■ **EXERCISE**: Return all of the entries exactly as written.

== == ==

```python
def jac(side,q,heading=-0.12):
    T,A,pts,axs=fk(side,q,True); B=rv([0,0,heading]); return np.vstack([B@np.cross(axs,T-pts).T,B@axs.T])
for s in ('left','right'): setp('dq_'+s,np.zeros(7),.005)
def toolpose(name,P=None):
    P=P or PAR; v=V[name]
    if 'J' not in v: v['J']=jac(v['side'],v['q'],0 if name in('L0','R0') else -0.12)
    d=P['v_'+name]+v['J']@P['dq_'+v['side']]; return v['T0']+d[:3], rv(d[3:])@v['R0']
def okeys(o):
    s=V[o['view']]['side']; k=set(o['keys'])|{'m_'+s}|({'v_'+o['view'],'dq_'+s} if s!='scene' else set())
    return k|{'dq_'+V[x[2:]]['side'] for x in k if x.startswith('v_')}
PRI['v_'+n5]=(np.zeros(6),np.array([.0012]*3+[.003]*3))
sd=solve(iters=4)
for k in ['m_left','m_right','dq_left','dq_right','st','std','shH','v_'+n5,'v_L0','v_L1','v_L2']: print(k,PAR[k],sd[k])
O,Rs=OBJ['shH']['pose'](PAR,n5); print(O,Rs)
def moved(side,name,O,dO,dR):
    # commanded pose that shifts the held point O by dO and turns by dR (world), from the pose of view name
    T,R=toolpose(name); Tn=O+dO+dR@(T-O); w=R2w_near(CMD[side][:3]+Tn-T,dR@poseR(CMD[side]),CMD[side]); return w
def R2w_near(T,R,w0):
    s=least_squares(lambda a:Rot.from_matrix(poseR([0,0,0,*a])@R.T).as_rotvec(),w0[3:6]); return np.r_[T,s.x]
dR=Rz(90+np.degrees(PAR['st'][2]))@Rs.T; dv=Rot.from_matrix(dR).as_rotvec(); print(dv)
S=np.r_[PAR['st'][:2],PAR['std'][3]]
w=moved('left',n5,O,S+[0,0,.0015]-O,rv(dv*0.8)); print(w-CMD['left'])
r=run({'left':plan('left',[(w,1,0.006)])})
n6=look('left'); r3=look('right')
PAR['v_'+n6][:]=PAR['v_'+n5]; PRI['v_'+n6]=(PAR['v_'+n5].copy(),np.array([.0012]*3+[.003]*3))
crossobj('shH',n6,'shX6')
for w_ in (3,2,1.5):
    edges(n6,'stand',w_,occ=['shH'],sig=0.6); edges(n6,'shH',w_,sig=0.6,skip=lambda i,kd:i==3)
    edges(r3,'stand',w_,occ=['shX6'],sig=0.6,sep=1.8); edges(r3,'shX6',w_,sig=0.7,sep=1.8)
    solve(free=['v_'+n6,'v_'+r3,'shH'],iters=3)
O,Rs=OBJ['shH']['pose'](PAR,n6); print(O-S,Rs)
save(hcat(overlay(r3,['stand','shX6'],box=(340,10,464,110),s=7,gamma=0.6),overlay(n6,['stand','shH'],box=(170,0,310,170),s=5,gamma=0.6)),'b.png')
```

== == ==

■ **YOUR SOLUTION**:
```python
def jac(side,q,heading=-0.12):
    T,A,pts,axs=fk(side,q,True); B=rv([0,0,heading]); return np.vstack([B@np.cross(axs,T-pts).T,B@axs.T])
for s in ('left','right'): setp('dq_'+s,np.zeros(7),.005)
def toolpose(name,P=None):
    P=P or PAR; v=V[name]
    if 'J' not in v: v['J']=jac(v['side'],v['q'],0 if name in('L0','R0') else -0.12)
    d=P['v_'+name]+v['J']@P['dq_'+v['side']]; return v['T0']+d[:3], rv(d[3:])@v['R0']
def okeys(o):
    s=V[o['view']]['side']; k=set(o['keys'])|{'m_'+s}|({'v_'+o['view'],'dq_'+s} if s!='scene' else set())
    return k|{'dq_'+V[x[2:]]['side'] for x in k if x.startswith('v_')}
PRI['v_'+n5]=(np.zeros(6),np.array([.0012]*3+[.003]*3))
sd=solve(iters=4)
for k in ['m_left','m_right','dq_left','dq_right','st','std','shH','v_'+n5,'v_L0','v_L1','v_L2']: print(k,PAR[k],sd[k])
O,Rs=OBJ['shH']['pose'](PAR,n5); print(O,Rs)
def moved(side,name,O,dO,dR):
    # commanded pose that shifts the held point O by dO and turns by dR (world), from the pose of view name
    T,R=toolpose(name); Tn=O+dO+dR@(T-O); w=R2w_near(CMD[side][:3]+Tn-T,dR@poseR(CMD[side]),CMD[side]); return w
def R2w_near(T,R,w0):
    s=least_squares(lambda a:Rot.from_matrix(poseR([0,0,0,*a])@R.T).as_rotvec(),w0[3:6]); return np.r_[T,s.x]
dR=Rz(90+np.degrees(PAR['st'][2]))@Rs.T; dv=Rot.from_matrix(dR).as_rotvec(); print(dv)
S=np.r_[PAR['st'][:2],PAR['std'][3]]
w=moved('left',n5,O,S+[0,0,.0015]-O,rv(dv*0.8)); print(w-CMD['left'])
r=run({'left':plan('left',[(w,1,0.006)])})
n6=look('left'); r3=look('right')
PAR['v_'+n6][:]=PAR['v_'+n5]; PRI['v_'+n6]=(PAR['v_'+n5].copy(),np.array([.0012]*3+[.003]*3))
crossobj('shH',n6,'shX6')
for w_ in (3,2,1.5):
    edges(n6,'stand',w_,occ=['shH'],sig=0.6); edges(n6,'shH',w_,sig=0.6,skip=lambda i,kd:i==3)
    edges(r3,'stand',w_,occ=['shX6'],sig=0.6,sep=1.8); edges(r3,'shX6',w_,sig=0.7,sep=1.8)
    solve(free=['v_'+n6,'v_'+r3,'shH'],iters=3)
O,Rs=OBJ['shH']['pose'](PAR,n6); print(O-S,Rs)
save(hcat(overlay(r3,['stand','shX6'],box=(340,10,464,110),s=7,gamma=0.6),overlay(n6,['stand','shH'],box=(170,0,310,170),s=5,gamma=0.6)),'b.png')
```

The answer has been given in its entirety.